Danes celebrate the new Metro, now rebuilt after floods

Written by Staff Writer

The revamped new Metro in Copenhagen is coming in hot from the cold. The subway, opened to the public at 8 p.m. Thursday night, was made just five months after floods devastated the city

Aching for nature, Danes are celebrating the new metro in the open air at Wuppertal’s Pariser Platz park

Enlarge Image Photo illustration by Macauley Marshall/CNN

The new metro is 350-miles long with 138 stations, costing 9.2 billion kroner ($1.5 billion). It promises better service, quicker journey times and more stylish offices and shops.

And there are also 250 art installations on the 3,400 meters of tunnels — they were sculpted by over 40 artists from across the world.

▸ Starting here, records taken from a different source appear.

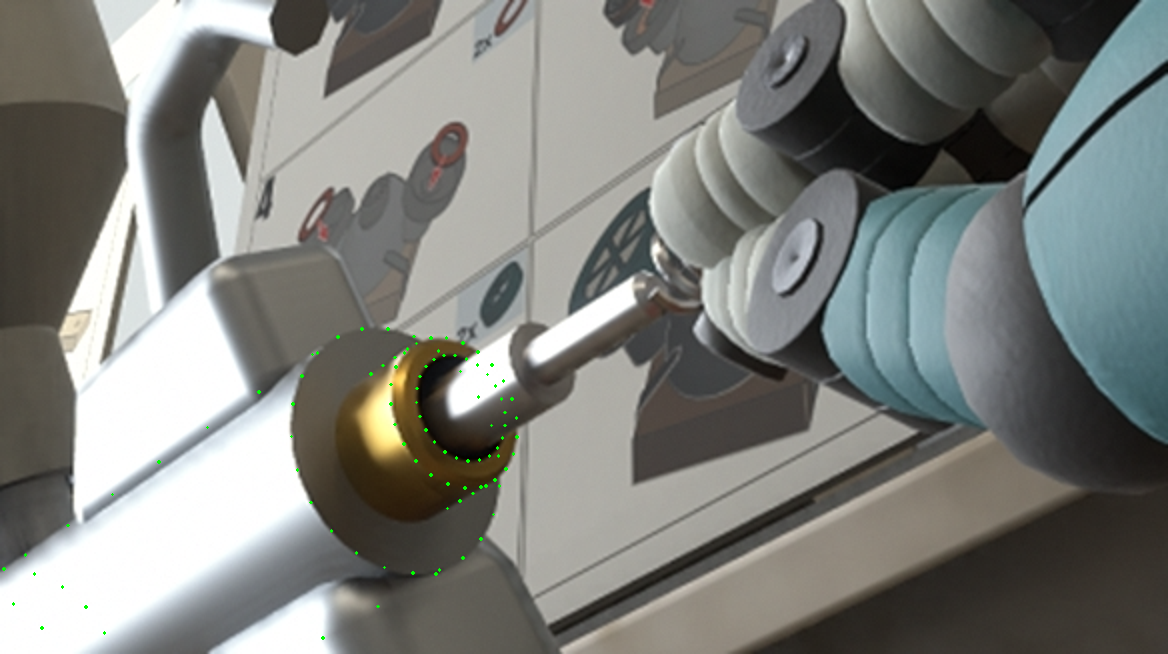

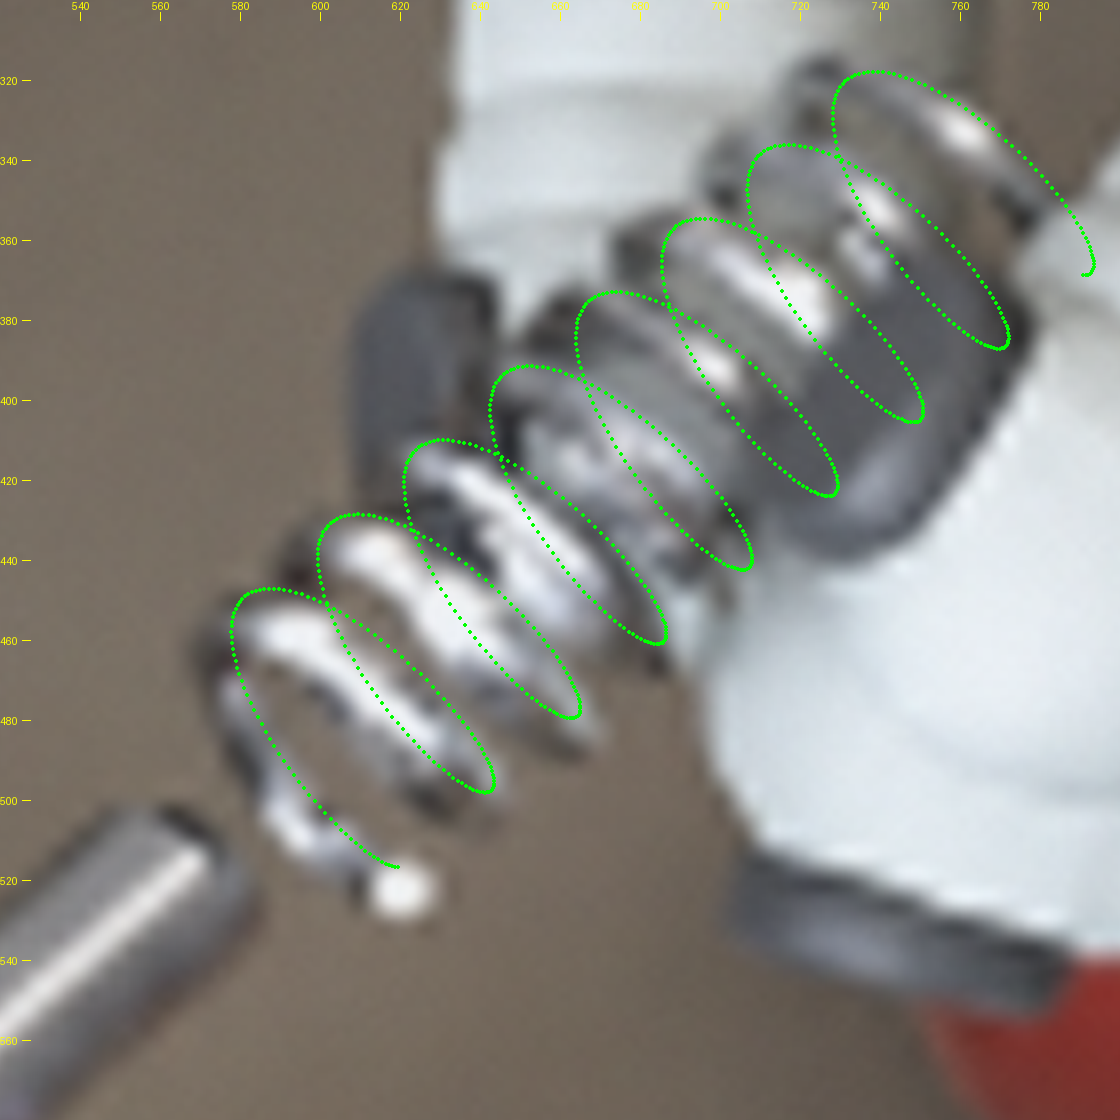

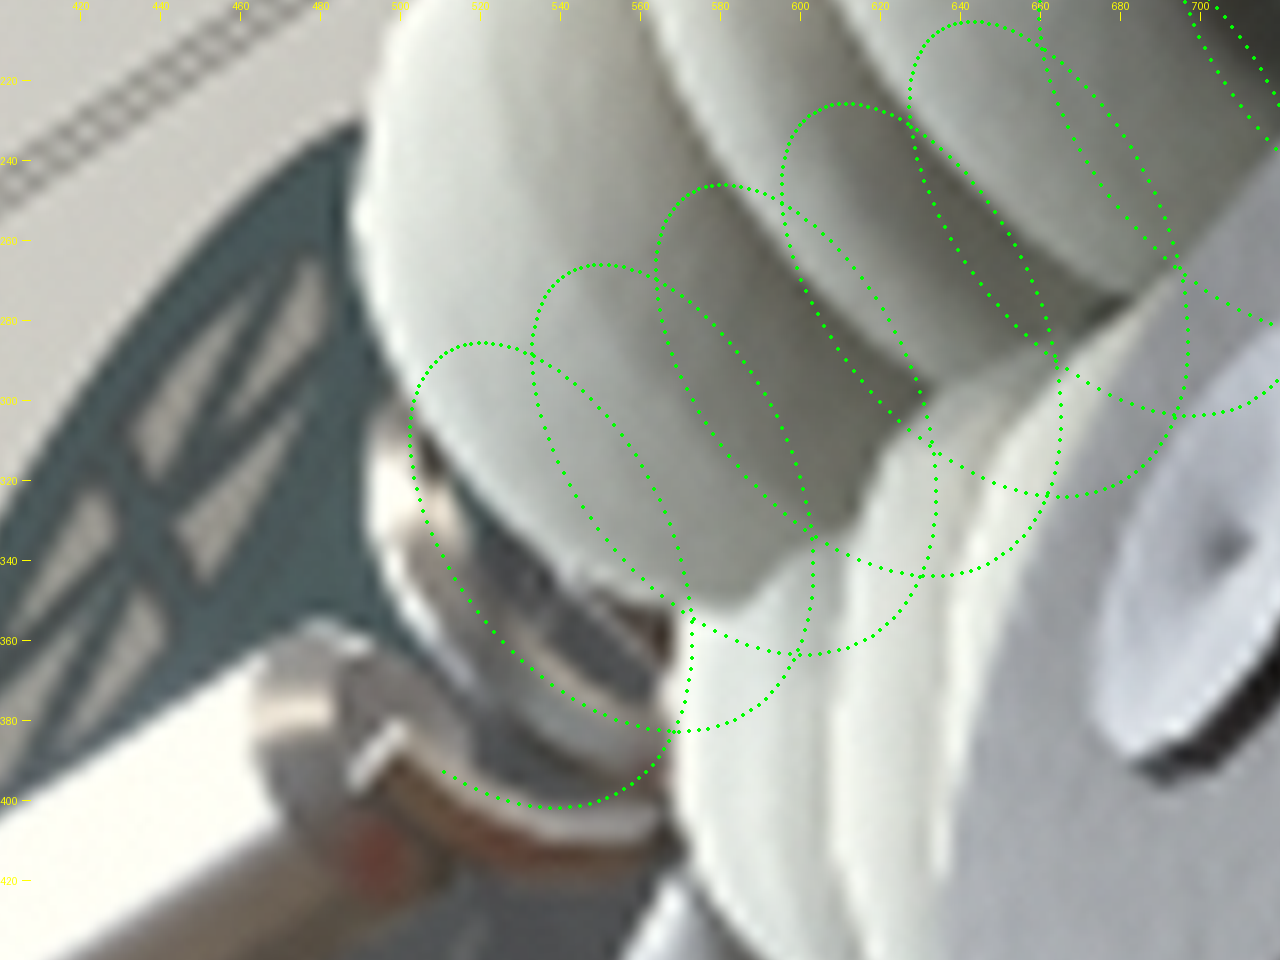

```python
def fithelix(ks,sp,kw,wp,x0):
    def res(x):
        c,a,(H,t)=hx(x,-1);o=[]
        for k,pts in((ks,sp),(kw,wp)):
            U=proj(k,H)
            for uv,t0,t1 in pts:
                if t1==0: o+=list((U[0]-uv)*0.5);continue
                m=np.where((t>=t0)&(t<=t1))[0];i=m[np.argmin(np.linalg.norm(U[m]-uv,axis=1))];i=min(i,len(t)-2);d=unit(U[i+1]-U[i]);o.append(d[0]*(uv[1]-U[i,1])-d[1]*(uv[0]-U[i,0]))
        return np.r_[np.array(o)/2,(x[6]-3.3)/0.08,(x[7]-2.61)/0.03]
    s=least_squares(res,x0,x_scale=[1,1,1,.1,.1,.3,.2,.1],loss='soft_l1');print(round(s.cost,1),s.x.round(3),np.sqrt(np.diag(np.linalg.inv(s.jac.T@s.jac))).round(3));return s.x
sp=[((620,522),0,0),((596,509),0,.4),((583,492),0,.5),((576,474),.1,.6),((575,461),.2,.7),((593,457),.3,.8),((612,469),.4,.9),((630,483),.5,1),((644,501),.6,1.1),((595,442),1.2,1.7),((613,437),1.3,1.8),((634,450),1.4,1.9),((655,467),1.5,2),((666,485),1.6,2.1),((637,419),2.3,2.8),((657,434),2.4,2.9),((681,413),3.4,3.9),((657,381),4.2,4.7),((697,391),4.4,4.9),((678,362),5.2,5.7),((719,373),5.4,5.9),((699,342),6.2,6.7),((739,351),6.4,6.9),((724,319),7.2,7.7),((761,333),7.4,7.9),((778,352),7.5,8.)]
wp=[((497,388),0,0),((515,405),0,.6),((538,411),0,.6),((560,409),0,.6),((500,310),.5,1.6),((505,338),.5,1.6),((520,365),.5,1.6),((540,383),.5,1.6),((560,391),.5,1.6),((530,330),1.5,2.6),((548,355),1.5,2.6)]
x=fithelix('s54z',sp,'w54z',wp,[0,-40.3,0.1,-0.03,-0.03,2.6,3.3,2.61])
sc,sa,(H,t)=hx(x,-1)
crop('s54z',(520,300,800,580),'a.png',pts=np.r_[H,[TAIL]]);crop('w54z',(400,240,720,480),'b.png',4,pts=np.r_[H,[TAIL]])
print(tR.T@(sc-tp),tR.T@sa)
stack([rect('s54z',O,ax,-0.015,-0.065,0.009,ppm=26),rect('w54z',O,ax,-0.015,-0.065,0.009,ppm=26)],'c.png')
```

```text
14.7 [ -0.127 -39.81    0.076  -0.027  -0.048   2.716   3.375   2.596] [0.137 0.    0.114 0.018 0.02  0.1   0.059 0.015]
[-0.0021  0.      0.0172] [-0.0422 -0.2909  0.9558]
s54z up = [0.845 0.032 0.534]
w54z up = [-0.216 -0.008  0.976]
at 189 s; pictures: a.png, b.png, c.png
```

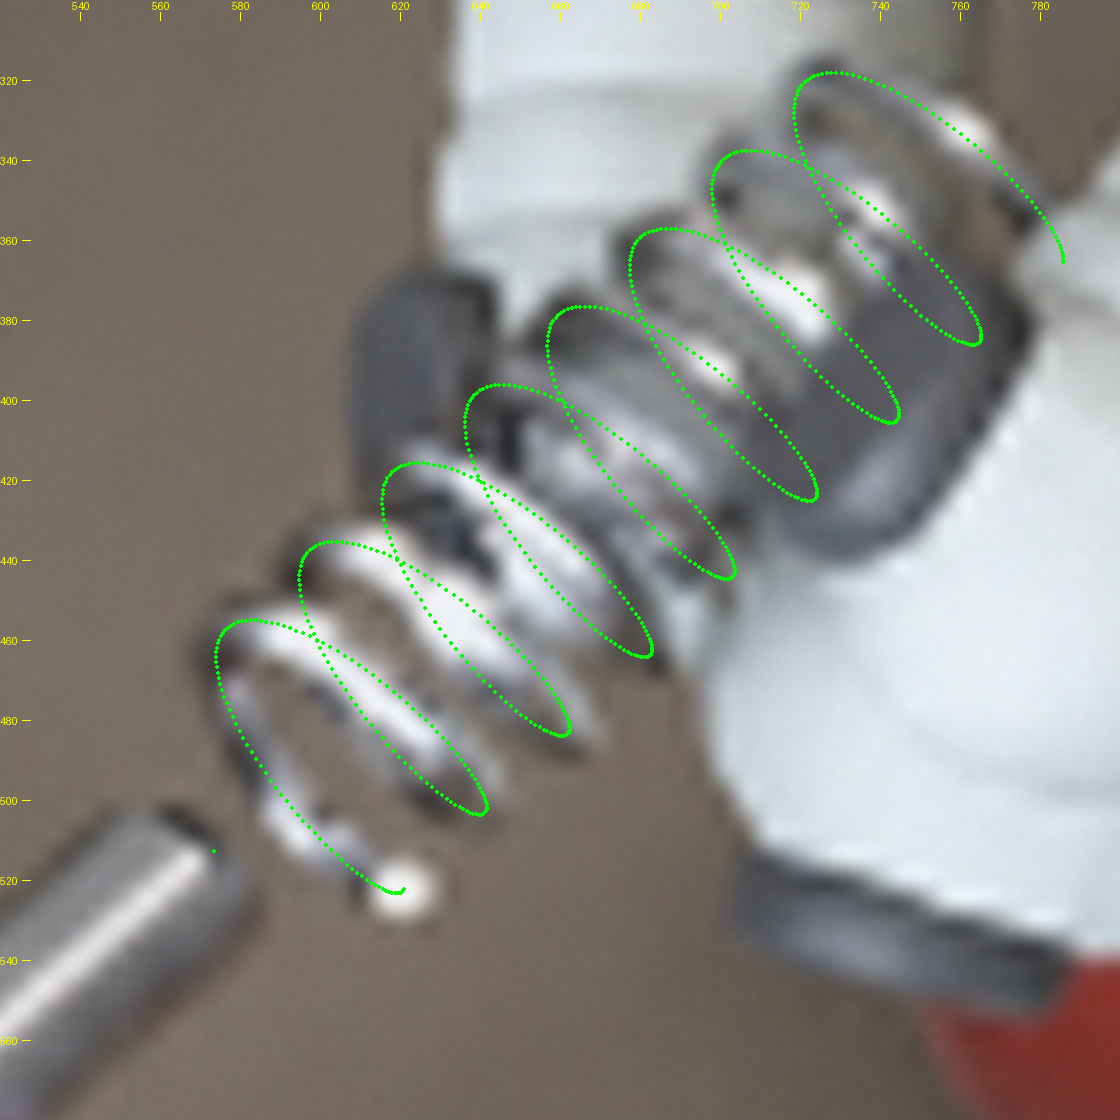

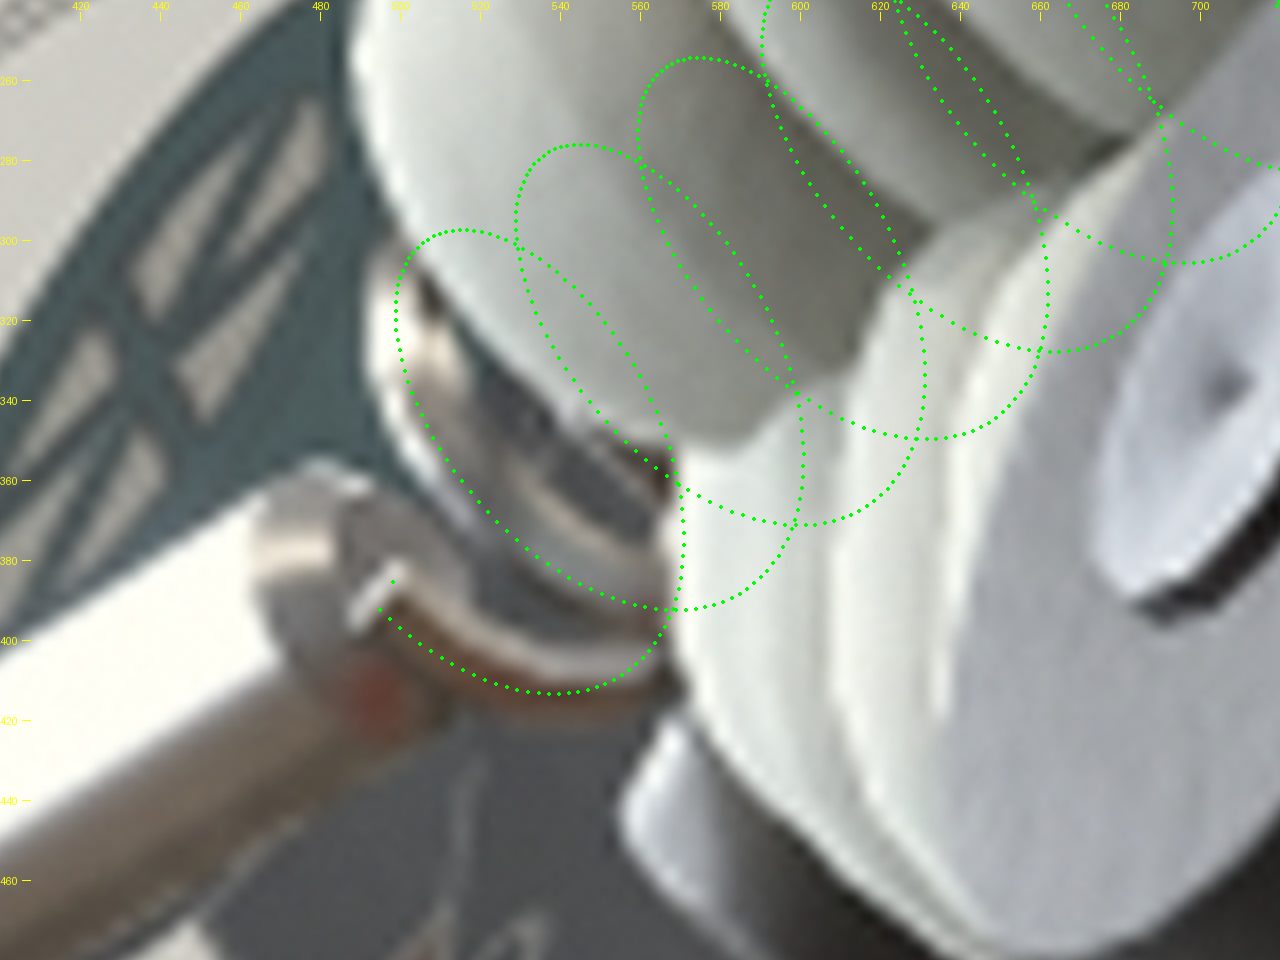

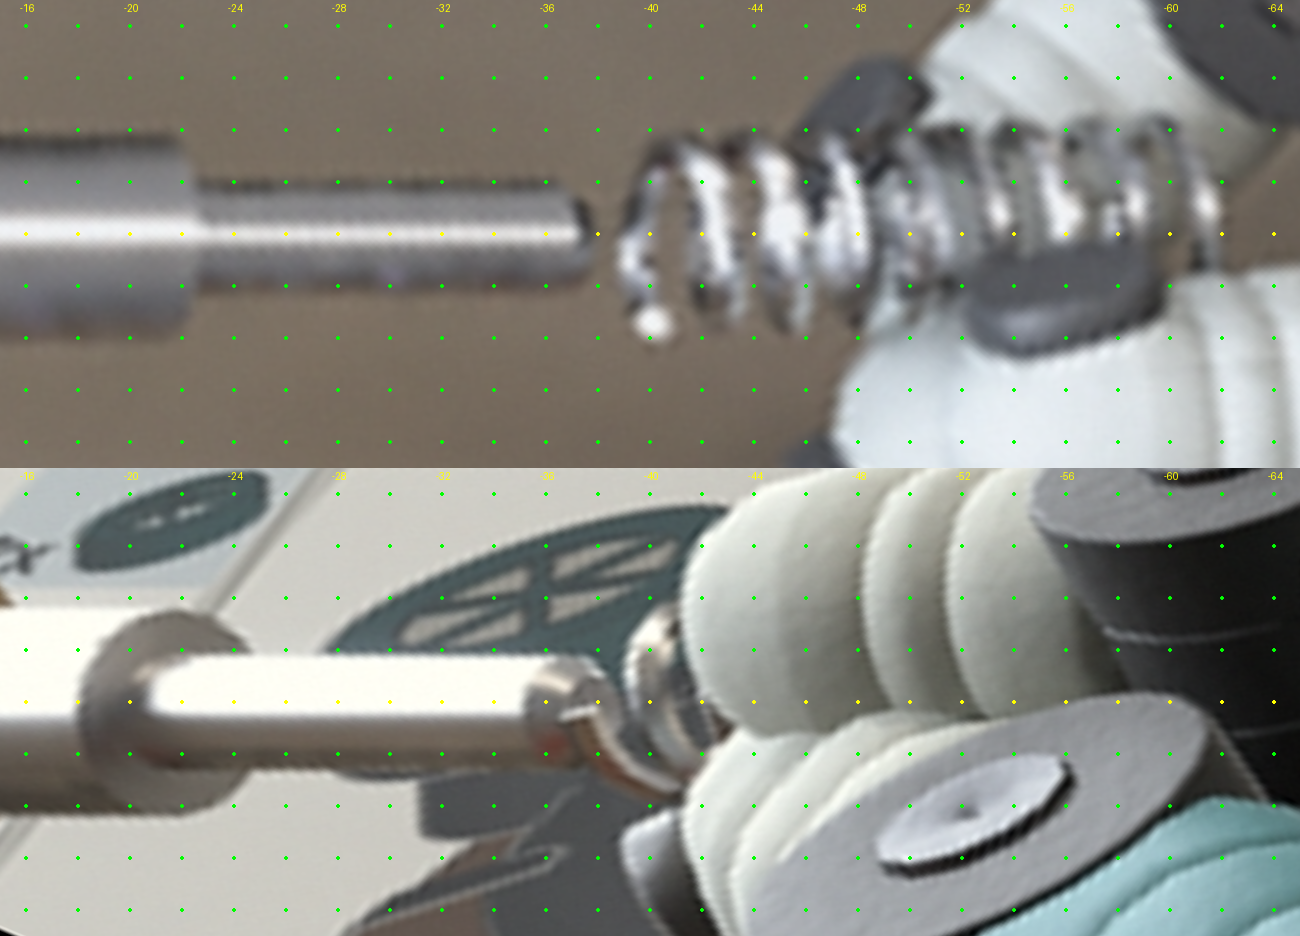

But a loud cat was blamed for the delay of the new metro, after a roar from the old one started emitting from ventilation units.

The commuter was fed up with living through monotony and the cat began a hot pursuit of noise from the tunnel. After the authorities realized they had missed the cat, the new metro project, designed by Danish architect Bjarke Ingels — the founder of BIG, a global architectural firm based in New York City — was shelved.

Under the 2015 floods, 520,000 metric tons of mud clogged up the buildings in town — also draining the railway for both the new and old metro lines.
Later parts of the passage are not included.